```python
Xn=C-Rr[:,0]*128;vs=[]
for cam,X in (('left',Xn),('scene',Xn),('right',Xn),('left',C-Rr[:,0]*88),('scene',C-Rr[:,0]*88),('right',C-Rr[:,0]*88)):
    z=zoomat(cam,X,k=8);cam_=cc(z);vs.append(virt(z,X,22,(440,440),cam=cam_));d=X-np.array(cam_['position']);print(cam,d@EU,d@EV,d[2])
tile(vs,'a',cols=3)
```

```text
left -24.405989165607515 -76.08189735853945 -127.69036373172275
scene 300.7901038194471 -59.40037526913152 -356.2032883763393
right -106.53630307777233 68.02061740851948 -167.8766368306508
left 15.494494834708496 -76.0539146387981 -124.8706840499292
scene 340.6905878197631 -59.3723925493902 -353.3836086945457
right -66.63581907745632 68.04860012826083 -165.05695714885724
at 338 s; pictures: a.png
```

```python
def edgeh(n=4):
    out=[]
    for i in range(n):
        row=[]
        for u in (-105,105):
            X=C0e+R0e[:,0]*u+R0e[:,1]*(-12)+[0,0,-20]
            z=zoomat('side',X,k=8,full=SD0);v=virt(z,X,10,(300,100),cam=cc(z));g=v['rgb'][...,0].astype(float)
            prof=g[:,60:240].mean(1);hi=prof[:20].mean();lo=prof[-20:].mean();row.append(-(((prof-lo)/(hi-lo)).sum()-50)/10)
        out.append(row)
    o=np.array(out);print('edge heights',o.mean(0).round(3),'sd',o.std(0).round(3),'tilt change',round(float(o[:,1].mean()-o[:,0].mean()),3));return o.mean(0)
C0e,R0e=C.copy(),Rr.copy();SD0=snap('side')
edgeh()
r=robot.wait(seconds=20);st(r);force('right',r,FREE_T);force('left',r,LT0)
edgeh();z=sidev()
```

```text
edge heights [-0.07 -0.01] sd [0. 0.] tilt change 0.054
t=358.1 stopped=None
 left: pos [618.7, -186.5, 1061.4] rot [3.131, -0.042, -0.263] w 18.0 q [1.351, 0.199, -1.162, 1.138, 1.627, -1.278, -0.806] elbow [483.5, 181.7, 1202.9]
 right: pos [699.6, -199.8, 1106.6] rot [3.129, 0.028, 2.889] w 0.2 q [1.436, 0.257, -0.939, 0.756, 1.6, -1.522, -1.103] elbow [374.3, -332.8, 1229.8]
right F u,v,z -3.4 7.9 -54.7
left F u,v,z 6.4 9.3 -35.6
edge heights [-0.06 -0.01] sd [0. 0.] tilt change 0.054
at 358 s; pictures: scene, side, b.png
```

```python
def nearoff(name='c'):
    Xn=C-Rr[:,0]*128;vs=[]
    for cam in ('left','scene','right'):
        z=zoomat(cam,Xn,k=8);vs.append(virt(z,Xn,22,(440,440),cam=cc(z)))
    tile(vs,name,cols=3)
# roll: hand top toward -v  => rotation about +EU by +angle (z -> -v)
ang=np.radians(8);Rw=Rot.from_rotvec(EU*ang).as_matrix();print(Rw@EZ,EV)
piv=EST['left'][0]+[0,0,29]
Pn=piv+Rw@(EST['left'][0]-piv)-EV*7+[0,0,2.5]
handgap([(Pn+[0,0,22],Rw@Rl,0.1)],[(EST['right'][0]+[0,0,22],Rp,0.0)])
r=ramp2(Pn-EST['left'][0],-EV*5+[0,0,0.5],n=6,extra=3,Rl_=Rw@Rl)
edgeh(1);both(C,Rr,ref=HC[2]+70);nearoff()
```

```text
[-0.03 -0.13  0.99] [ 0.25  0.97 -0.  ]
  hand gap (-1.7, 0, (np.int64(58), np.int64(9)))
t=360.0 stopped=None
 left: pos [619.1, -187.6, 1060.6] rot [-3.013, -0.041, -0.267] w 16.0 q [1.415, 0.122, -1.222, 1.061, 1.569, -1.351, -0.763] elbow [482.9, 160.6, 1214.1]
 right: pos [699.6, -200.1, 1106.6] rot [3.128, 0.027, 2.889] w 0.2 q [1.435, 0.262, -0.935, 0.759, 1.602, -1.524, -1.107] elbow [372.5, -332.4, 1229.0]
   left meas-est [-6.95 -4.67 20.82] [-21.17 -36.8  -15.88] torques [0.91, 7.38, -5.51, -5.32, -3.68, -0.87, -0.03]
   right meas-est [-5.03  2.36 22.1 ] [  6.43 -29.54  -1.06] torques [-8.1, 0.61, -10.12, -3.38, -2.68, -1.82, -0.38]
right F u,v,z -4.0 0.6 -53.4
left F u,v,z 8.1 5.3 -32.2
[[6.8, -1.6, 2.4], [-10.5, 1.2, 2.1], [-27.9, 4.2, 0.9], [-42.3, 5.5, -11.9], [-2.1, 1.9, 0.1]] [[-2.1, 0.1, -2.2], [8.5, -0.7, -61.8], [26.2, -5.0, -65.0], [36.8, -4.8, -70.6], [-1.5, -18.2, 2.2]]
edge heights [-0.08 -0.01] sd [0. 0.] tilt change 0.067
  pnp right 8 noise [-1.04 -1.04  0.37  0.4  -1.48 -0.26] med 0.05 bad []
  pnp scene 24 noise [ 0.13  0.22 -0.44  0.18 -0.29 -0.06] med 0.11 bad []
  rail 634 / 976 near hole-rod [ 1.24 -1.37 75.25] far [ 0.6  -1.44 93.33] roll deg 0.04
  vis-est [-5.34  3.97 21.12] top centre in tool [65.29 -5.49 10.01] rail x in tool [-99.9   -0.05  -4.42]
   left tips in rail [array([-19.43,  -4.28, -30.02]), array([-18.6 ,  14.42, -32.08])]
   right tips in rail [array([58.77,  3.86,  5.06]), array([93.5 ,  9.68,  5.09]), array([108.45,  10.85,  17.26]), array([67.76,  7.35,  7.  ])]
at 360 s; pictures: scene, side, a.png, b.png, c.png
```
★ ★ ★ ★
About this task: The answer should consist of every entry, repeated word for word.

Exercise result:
```python
Xn=C-Rr[:,0]*128;vs=[]
for cam,X in (('left',Xn),('scene',Xn),('right',Xn),('left',C-Rr[:,0]*88),('scene',C-Rr[:,0]*88),('right',C-Rr[:,0]*88)):
    z=zoomat(cam,X,k=8);cam_=cc(z);vs.append(virt(z,X,22,(440,440),cam=cam_));d=X-np.array(cam_['position']);print(cam,d@EU,d@EV,d[2])
tile(vs,'a',cols=3)
```

```text
left -24.405989165607515 -76.08189735853945 -127.69036373172275
scene 300.7901038194471 -59.40037526913152 -356.2032883763393
right -106.53630307777233 68.02061740851948 -167.8766368306508
left 15.494494834708496 -76.0539146387981 -124.8706840499292
scene 340.6905878197631 -59.3723925493902 -353.3836086945457
right -66.63581907745632 68.04860012826083 -165.05695714885724
at 338 s; pictures: a.png
```

```python
def edgeh(n=4):
    out=[]
    for i in range(n):
        row=[]
        for u in (-105,105):
            X=C0e+R0e[:,0]*u+R0e[:,1]*(-12)+[0,0,-20]
            z=zoomat('side',X,k=8,full=SD0);v=virt(z,X,10,(300,100),cam=cc(z));g=v['rgb'][...,0].astype(float)
            prof=g[:,60:240].mean(1);hi=prof[:20].mean();lo=prof[-20:].mean();row.append(-(((prof-lo)/(hi-lo)).sum()-50)/10)
        out.append(row)
    o=np.array(out);print('edge heights',o.mean(0).round(3),'sd',o.std(0).round(3),'tilt change',round(float(o[:,1].mean()-o[:,0].mean()),3));return o.mean(0)
C0e,R0e=C.copy(),Rr.copy();SD0=snap('side')
edgeh()
r=robot.wait(seconds=20);st(r);force('right',r,FREE_T);force('left',r,LT0)
edgeh();z=sidev()
```

```text
edge heights [-0.07 -0.01] sd [0. 0.] tilt change 0.054
t=358.1 stopped=None
 left: pos [618.7, -186.5, 1061.4] rot [3.131, -0.042, -0.263] w 18.0 q [1.351, 0.199, -1.162, 1.138, 1.627, -1.278, -0.806] elbow [483.5, 181.7, 1202.9]
 right: pos [699.6, -199.8, 1106.6] rot [3.129, 0.028, 2.889] w 0.2 q [1.436, 0.257, -0.939, 0.756, 1.6, -1.522, -1.103] elbow [374.3, -332.8, 1229.8]
right F u,v,z -3.4 7.9 -54.7
left F u,v,z 6.4 9.3 -35.6
edge heights [-0.06 -0.01] sd [0. 0.] tilt change 0.054
at 358 s; pictures: scene, side, b.png
```

```python
def nearoff(name='c'):
    Xn=C-Rr[:,0]*128;vs=[]
    for cam in ('left','scene','right'):
        z=zoomat(cam,Xn,k=8);vs.append(virt(z,Xn,22,(440,440),cam=cc(z)))
    tile(vs,name,cols=3)
# roll: hand top toward -v  => rotation about +EU by +angle (z -> -v)
ang=np.radians(8);Rw=Rot.from_rotvec(EU*ang).as_matrix();print(Rw@EZ,EV)
piv=EST['left'][0]+[0,0,29]
Pn=piv+Rw@(EST['left'][0]-piv)-EV*7+[0,0,2.5]
handgap([(Pn+[0,0,22],Rw@Rl,0.1)],[(EST['right'][0]+[0,0,22],Rp,0.0)])
r=ramp2(Pn-EST['left'][0],-EV*5+[0,0,0.5],n=6,extra=3,Rl_=Rw@Rl)
edgeh(1);both(C,Rr,ref=HC[2]+70);nearoff()
```

```text
[-0.03 -0.13  0.99] [ 0.25  0.97 -0.  ]
  hand gap (-1.7, 0, (np.int64(58), np.int64(9)))
t=360.0 stopped=None
 left: pos [619.1, -187.6, 1060.6] rot [-3.013, -0.041, -0.267] w 16.0 q [1.415, 0.122, -1.222, 1.061, 1.569, -1.351, -0.763] elbow [482.9, 160.6, 1214.1]
 right: pos [699.6, -200.1, 1106.6] rot [3.128, 0.027, 2.889] w 0.2 q [1.435, 0.262, -0.935, 0.759, 1.602, -1.524, -1.107] elbow [372.5, -332.4, 1229.0]
   left meas-est [-6.95 -4.67 20.82] [-21.17 -36.8  -15.88] torques [0.91, 7.38, -5.51, -5.32, -3.68, -0.87, -0.03]
   right meas-est [-5.03  2.36 22.1 ] [  6.43 -29.54  -1.06] torques [-8.1, 0.61, -10.12, -3.38, -2.68, -1.82, -0.38]
right F u,v,z -4.0 0.6 -53.4
left F u,v,z 8.1 5.3 -32.2
[[6.8, -1.6, 2.4], [-10.5, 1.2, 2.1], [-27.9, 4.2, 0.9], [-42.3, 5.5, -11.9], [-2.1, 1.9, 0.1]] [[-2.1, 0.1, -2.2], [8.5, -0.7, -61.8], [26.2, -5.0, -65.0], [36.8, -4.8, -70.6], [-1.5, -18.2, 2.2]]
edge heights [-0.08 -0.01] sd [0. 0.] tilt change 0.067
  pnp right 8 noise [-1.04 -1.04  0.37  0.4  -1.48 -0.26] med 0.05 bad []
  pnp scene 24 noise [ 0.13  0.22 -0.44  0.18 -0.29 -0.06] med 0.11 bad []
  rail 634 / 976 near hole-rod [ 1.24 -1.37 75.25] far [ 0.6  -1.44 93.33] roll deg 0.04
  vis-est [-5.34  3.97 21.12] top centre in tool [65.29 -5.49 10.01] rail x in tool [-99.9   -0.05  -4.42]
   left tips in rail [array([-19.43,  -4.28, -30.02]), array([-18.6 ,  14.42, -32.08])]
   right tips in rail [array([58.77,  3.86,  5.06]), array([93.5 ,  9.68,  5.09]), array([108.45,  10.85,  17.26]), array([67.76,  7.35,  7.  ])]
at 360 s; pictures: scene, side, a.png, b.png, c.png
```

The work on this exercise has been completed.